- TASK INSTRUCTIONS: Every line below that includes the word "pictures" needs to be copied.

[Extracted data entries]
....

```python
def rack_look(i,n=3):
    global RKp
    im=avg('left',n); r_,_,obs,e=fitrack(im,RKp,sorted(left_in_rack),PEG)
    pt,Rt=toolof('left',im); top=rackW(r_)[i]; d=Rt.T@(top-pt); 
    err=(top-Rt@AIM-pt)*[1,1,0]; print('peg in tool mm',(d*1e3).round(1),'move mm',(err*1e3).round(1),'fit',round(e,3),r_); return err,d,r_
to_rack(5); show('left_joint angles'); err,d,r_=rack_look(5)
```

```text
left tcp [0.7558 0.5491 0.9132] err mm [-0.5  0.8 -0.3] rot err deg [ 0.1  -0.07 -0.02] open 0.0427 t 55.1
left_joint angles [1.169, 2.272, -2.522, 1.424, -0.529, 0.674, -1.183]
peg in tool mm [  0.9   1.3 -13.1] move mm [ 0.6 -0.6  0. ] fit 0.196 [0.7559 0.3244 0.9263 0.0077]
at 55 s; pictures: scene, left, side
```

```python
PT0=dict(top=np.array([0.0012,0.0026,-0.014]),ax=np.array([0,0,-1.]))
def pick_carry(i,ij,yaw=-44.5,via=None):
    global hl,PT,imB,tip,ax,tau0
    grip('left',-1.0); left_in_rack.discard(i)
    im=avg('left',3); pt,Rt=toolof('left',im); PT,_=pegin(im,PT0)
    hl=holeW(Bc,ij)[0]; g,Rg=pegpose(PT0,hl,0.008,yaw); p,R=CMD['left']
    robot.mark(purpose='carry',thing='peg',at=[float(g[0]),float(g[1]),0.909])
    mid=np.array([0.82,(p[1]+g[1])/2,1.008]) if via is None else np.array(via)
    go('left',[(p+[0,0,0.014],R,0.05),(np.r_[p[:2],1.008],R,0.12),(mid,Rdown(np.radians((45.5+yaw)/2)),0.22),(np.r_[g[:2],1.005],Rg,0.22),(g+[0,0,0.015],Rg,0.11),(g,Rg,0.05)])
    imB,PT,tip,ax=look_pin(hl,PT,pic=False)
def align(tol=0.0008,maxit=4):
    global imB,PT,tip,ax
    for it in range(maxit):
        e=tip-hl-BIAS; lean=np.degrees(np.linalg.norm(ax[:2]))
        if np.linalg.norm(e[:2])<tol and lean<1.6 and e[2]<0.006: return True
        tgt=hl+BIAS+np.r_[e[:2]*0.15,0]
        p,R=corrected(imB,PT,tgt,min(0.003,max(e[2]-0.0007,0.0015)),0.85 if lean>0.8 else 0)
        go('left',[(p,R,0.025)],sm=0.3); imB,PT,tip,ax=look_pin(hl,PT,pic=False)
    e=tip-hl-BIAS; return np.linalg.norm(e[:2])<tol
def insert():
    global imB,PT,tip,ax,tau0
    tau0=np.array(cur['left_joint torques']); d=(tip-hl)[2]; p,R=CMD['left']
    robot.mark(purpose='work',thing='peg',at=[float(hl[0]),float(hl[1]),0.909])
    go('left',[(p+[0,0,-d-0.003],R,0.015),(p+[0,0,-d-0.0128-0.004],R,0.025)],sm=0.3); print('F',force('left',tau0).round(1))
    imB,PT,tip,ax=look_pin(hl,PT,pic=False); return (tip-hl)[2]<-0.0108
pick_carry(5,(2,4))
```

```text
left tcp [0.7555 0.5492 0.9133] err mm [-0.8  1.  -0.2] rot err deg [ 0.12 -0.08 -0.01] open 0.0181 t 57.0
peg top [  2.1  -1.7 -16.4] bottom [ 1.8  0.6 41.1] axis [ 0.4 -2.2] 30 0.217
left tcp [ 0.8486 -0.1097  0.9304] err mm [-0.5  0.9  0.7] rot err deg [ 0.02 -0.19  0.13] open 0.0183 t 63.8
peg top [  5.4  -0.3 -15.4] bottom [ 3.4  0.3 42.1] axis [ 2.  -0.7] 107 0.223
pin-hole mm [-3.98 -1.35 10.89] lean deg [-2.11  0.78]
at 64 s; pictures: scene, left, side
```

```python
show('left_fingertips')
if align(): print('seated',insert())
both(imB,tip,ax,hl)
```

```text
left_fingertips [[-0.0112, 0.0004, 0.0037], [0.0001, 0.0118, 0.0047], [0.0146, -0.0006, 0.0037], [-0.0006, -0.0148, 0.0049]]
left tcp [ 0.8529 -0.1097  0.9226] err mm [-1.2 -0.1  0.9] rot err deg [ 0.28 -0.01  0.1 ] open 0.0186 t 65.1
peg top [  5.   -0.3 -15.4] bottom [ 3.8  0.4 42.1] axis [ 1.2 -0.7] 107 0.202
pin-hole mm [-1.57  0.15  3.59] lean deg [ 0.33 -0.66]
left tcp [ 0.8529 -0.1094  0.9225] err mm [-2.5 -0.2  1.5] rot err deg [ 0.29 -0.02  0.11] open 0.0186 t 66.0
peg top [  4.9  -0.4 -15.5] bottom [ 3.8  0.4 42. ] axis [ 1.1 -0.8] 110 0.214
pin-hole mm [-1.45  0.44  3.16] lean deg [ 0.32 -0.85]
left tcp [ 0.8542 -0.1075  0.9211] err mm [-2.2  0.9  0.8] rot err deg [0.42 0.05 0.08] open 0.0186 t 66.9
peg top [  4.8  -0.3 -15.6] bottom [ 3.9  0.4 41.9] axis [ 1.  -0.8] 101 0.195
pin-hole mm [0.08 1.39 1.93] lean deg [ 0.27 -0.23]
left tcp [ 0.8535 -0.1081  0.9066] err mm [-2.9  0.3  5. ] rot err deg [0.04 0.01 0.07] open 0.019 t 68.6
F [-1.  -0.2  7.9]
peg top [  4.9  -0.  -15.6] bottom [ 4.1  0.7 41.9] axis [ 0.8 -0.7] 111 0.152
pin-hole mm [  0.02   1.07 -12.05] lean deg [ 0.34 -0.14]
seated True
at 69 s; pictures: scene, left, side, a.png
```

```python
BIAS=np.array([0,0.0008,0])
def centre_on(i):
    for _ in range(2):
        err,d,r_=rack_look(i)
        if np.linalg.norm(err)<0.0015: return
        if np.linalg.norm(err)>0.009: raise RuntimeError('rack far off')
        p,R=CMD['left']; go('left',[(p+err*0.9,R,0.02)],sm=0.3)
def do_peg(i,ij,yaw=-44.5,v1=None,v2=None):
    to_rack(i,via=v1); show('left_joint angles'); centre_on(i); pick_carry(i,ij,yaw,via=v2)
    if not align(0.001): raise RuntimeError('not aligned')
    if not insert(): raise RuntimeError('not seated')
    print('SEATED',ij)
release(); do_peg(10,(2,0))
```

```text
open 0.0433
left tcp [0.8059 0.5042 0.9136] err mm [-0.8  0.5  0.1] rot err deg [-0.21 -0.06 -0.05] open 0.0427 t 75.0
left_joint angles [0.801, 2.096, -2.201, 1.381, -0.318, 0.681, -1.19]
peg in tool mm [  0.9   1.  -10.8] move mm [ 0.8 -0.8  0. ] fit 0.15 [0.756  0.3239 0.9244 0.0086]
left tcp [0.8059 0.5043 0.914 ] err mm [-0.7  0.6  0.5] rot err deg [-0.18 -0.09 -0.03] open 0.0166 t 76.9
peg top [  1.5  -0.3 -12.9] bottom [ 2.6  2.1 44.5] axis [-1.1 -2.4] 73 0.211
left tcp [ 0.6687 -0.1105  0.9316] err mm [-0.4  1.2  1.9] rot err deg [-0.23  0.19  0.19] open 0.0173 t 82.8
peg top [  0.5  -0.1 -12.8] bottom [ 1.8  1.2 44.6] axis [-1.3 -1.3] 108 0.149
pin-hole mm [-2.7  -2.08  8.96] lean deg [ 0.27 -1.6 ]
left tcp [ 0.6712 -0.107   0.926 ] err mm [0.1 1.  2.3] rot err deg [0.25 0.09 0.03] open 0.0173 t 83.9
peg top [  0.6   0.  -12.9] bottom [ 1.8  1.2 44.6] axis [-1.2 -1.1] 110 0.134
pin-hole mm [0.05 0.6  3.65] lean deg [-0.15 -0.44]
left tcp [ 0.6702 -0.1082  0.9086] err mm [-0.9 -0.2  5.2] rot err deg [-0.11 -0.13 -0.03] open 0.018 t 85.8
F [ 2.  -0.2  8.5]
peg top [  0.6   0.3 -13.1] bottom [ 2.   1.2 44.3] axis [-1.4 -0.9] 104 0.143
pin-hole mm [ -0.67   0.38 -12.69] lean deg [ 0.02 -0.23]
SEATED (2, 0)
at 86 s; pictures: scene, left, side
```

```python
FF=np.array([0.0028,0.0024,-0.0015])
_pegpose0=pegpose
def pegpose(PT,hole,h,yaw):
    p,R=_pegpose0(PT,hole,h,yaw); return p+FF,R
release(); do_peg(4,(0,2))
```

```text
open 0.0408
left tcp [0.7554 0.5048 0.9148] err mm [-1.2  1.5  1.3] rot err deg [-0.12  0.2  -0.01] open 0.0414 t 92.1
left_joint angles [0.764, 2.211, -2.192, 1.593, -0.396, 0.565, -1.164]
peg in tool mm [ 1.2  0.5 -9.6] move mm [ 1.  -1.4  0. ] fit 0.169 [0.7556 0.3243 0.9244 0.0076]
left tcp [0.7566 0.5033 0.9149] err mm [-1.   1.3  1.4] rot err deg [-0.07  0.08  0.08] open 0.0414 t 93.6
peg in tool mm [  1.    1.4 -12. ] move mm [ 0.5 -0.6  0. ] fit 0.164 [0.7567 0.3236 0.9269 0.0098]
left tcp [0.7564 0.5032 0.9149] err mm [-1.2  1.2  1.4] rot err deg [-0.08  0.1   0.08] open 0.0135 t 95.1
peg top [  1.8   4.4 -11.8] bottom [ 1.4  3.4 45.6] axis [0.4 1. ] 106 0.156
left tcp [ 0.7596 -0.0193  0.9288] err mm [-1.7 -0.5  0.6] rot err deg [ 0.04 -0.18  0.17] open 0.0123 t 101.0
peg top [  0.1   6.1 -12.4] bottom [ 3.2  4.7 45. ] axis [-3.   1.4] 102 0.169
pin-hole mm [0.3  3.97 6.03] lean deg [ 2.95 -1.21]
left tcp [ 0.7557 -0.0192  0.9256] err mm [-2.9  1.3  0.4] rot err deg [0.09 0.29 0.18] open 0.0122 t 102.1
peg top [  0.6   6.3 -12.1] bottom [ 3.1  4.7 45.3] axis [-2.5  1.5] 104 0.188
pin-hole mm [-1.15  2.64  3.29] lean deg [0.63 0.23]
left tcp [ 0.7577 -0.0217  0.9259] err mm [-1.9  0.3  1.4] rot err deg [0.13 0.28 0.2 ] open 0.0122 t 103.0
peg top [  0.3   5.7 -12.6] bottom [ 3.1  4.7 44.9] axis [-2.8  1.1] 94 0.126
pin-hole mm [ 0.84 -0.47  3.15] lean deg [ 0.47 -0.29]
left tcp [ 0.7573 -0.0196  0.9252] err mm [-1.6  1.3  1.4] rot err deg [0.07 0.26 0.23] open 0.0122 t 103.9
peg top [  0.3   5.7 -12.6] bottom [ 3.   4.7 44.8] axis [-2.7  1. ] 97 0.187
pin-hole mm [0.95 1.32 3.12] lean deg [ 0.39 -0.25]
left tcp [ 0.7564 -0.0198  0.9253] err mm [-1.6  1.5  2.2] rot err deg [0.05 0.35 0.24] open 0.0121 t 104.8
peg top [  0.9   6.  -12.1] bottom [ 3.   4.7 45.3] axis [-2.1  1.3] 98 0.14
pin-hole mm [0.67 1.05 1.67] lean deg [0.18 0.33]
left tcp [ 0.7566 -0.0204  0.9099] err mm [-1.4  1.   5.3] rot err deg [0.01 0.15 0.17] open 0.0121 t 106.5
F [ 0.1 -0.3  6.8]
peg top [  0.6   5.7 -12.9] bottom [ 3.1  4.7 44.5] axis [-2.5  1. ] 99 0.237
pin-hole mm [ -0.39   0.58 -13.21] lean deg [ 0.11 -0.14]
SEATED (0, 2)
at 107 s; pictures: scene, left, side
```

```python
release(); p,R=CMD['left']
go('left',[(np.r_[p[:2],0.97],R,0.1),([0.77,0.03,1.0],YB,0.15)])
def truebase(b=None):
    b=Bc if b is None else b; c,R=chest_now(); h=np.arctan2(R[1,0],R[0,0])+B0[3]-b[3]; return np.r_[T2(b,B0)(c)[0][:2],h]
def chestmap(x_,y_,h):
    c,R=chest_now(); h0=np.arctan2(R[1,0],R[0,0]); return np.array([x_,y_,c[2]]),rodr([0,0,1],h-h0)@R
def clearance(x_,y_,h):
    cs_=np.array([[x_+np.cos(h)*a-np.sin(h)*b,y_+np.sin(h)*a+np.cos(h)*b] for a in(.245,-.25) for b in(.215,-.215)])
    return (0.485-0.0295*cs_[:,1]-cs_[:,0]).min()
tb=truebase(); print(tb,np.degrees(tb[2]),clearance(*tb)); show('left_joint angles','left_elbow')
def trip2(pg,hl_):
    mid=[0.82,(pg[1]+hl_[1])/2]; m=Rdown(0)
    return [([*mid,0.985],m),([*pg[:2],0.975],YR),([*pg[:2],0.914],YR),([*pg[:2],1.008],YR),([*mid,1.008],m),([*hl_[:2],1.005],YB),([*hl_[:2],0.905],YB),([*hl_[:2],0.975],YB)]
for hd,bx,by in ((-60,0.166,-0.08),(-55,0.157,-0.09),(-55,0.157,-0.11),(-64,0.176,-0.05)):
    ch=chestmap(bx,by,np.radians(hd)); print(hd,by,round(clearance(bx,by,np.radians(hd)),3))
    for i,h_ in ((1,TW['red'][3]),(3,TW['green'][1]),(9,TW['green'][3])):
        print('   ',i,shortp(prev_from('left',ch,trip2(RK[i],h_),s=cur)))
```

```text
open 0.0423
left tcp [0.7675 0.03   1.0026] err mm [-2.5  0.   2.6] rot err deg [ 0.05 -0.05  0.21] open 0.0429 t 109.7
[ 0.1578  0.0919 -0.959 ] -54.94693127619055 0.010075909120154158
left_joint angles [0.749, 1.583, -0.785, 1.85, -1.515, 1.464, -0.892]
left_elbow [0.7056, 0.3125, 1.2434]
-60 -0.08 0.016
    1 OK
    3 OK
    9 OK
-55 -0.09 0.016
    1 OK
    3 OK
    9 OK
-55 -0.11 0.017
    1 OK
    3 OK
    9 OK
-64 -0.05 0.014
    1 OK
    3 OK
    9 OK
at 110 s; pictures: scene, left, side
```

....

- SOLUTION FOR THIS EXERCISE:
at 55 s; pictures: scene, left, side
at 64 s; pictures: scene, left, side
at 69 s; pictures: scene, left, side, a.png
at 86 s; pictures: scene, left, side
at 107 s; pictures: scene, left, side
at 110 s; pictures: scene, left, side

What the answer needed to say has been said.